Robert W. Pickrell, Atty. Gen., and Norman E. Green, County Atty. of Pima County, by Carl Waag, Deputy County Atty., for appellee.

S. Leonard Scheff, Tucson, for appellant.

BERNSTEIN, Justice.

Appellant was charged with the illegal possession of marijuana under A.R.S. § 36-1002.05. He was tried and convicted before Judge Alice Truman sitting without a jury in the Superior Court of Pima County. He was represented by counsel at the trial. Other counsel represents him on this appeal.

The officers testified that when appellant was arrested they found marijuana in the trunk of his car, and that residual traces of marijuana were found by laboratory tests of a coat alleged to belong to appellant. Appellant testified that others had access to his car and that he did not know the marijuana was there. Appellant is a Mexican national, illegally in this country. He has pled guilty to burglary charges numerous times, and in 1933 was convicted on a marijuana charge which was alleged as a prior conviction in the amended complaint upon which he was tried.

We consider appellant's assignments of error relating to the admission of evidence of other crimes.

Over objection by appellant's trial counsel, evidence was admitted that Alex Jacome's gasoline credit card was in appellant's wallet at the time of his arrest. The possession of this credit card connected appellant with a burglary for which he was scheduled to stand trial separately. Evidence was also introduced that appellant was wanted for burglary elsewhere, and that he was illegally in this country. It was error to admit any of this evidence. Thompson v. State, 21 Ariz. 268, 187 P. 579; State v. Thomas, 71 Ariz. 423, 229 P.2d 246; State v. Hunt, 91 Ariz. 145, 370 P.2d 640; State v. Kellington, 91 Ariz. 396, 381 P.2d 215; State v. Eddington, 95 Ariz. 10, 386 P.2d 20.

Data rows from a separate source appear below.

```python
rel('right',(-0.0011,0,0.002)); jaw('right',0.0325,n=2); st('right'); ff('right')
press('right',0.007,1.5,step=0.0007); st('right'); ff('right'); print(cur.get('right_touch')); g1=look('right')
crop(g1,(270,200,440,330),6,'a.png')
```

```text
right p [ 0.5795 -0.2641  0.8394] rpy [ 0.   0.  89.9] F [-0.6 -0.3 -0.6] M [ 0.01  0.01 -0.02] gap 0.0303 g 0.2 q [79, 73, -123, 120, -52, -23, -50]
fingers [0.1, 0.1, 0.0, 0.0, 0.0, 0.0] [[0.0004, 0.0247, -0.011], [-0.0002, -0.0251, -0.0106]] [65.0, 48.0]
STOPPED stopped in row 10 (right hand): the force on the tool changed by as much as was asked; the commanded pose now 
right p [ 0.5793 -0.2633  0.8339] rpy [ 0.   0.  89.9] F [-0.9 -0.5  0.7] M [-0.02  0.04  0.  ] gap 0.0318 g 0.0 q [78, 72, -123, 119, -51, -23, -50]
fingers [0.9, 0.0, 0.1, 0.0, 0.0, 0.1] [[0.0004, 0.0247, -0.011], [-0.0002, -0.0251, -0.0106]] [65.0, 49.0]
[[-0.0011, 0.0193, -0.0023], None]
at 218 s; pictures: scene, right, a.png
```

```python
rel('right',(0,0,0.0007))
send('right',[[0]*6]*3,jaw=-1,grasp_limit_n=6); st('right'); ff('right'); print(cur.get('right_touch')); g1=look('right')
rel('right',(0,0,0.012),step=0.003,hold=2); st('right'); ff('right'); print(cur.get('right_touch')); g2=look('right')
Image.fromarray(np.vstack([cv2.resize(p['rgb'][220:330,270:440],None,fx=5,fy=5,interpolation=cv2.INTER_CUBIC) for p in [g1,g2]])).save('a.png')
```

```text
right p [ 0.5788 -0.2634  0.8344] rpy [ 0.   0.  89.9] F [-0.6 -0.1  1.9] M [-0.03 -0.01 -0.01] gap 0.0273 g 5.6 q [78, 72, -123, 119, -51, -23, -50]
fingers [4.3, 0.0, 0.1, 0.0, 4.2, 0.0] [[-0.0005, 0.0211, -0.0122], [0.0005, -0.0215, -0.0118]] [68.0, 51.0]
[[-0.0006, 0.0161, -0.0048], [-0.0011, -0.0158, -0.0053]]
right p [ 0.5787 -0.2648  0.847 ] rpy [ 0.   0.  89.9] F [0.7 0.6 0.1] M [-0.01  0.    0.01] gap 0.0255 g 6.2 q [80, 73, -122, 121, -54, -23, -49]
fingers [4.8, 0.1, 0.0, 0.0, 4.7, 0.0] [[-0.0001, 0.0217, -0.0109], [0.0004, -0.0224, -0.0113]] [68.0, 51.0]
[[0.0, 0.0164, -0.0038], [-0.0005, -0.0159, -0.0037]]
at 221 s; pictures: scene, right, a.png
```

The result in this case depends on whether a rule of exclusion designed to protect juries from being misled by the introduction of inadmissible and prejudicial matter should be applied to a case which was tried by a judge without a jury. The Arizona Constitutional was amended in 1960 to permit the waiver of a jury trial in Superior Court with the consent of the court in any criminal cause, Ariz.Const. Art. 6, § 17, A.R.S. The question here presented of the effect of the improper admission of testimony in a criminal case tried without a jury is thus one of first impression in this state.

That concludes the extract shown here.